A study of residuals to detect a pattern of discrepancies will reveal the presence of systematic error, or model inadequacy, only if different subsets of the data are affected differently. Some sources of bias, however, have noticeable effects throughout the data set, and missing parameters may mimic others that have been included, thus introducing bias without any apparent lack of fit. To cite an obvious example, determination of unit-cell dimensions requires an accurate value of the wavelength of the radiation being used. If this value is incorrect, inferred values of the cell constants may be reproduced repeatedly with great precision, but all will be subject to a systematic bias that has no effect on the quality of the fit. Even though the structure of the residuals in such a case reveals little about possible systematic error, it is still possible to detect it by critical examination of the estimated parameters.

Even before any data have been collected in preparation for the determination of a crystal structure, a great deal is known about certain details. It is known that the crystal is composed of atoms of certain elements that are present in certain proportions. It is known that pairs of atoms of various elements cannot be less than a certain distance apart, and, further, that adjacent atoms tend to be separated by distances that fall within a rather narrow range. It is known that thermal vibration amplitudes are likely to be larger in directions normal to interatomic vectors than parallel to them, although, particularly in the case of hydrogen bonds, there may be an apparent amplitude parallel to a vector because of atomic disorder. Even when there is a particularly unusual feature in a structure, most of the structure will conform to commonly observed patterns. Thus, if a refined crystal structure overall has reasonable features, such as interatomic distances that are appropriate to oxidation state and coordination number and displacement ellipsoids that make sense, one or two unusual features may be accepted with confidence. On the other hand, if there is wide variation in the lengths of chemically similar bonds, or if the eigenvectors of the thermal motion tensors point in odd directions relative to the interatomic vectors, there must be a presumption that systematic errors have been compensated for by biased estimates of parameters.

A particular problem arises when there is a question of the presence or absence of symmetry, such as a choice between two space groups, one of which possesses a centre of symmetry or a mirror plane, or a case where a symmetric molecule occupies a position whose environment has a less-symmetric point group. If symmetry constraints are relaxed, the model can always be refined to a lower sum of squared residuals. (For a discussion of numerical problems that occur in the vicinity of a symmetric configuration, see Section 8.1.3 .) The problem comes from the fact that the removal of the symmetry element almost always introduces too many additional parameters.

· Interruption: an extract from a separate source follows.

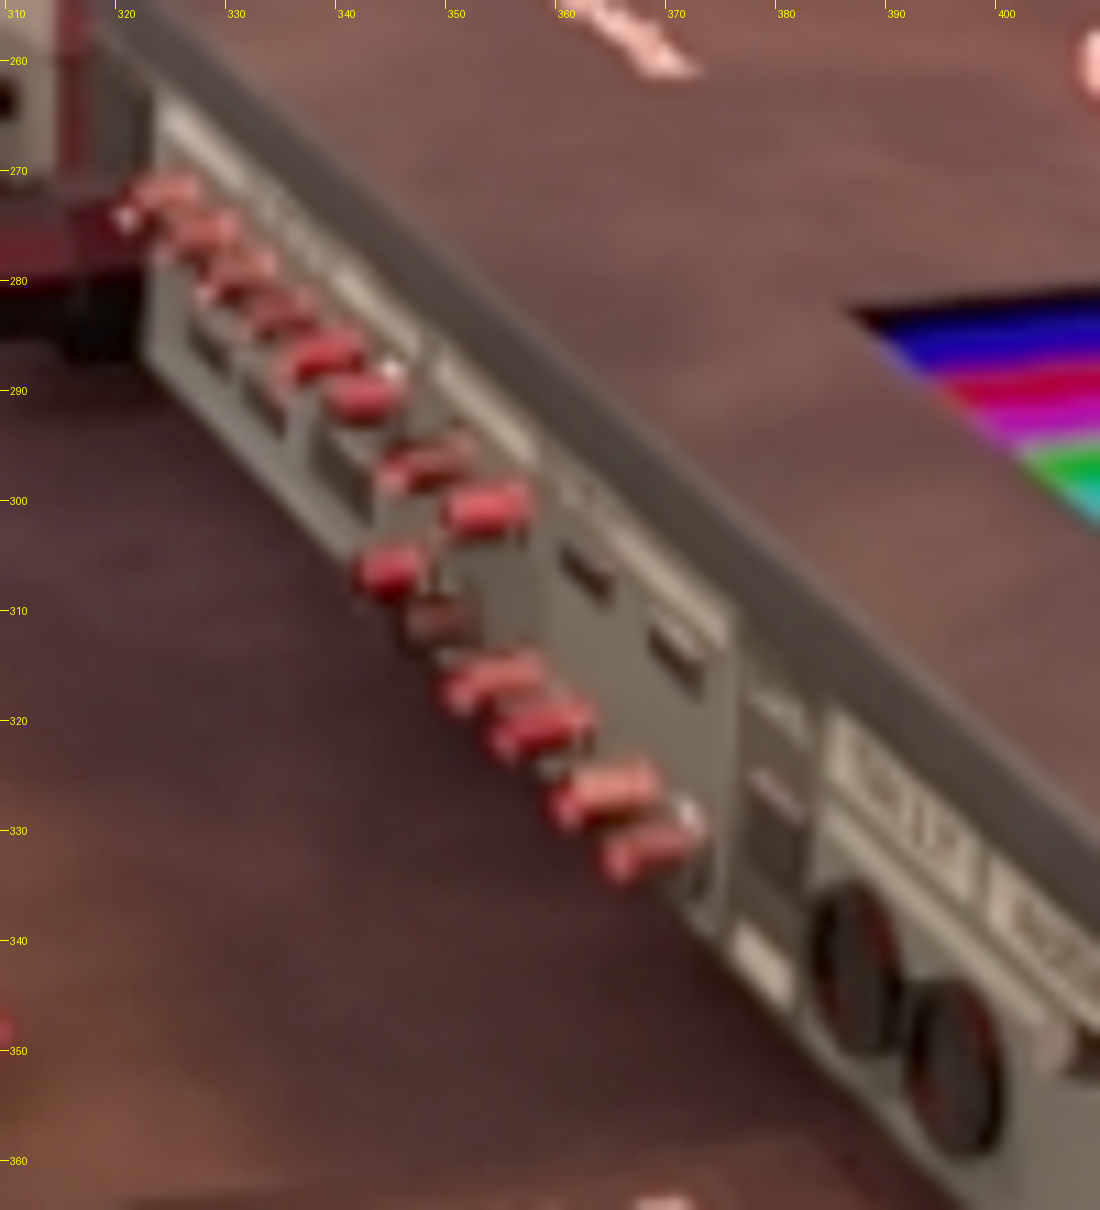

Statistical tests are then quite likely to indicate that the lower-symmetry model gives a significantly better fit, but consideration of internal consistency and chemical or physical plausibility is likely to suggest that much systematic error has been absorbed by the additional parameters. The proper procedure is to devise a model with noncrystallographic constraints (see Section 8.3.2 ) that expresses what is, for chemical or physical reasons, known or probable. To do so may require great patience and perseverance.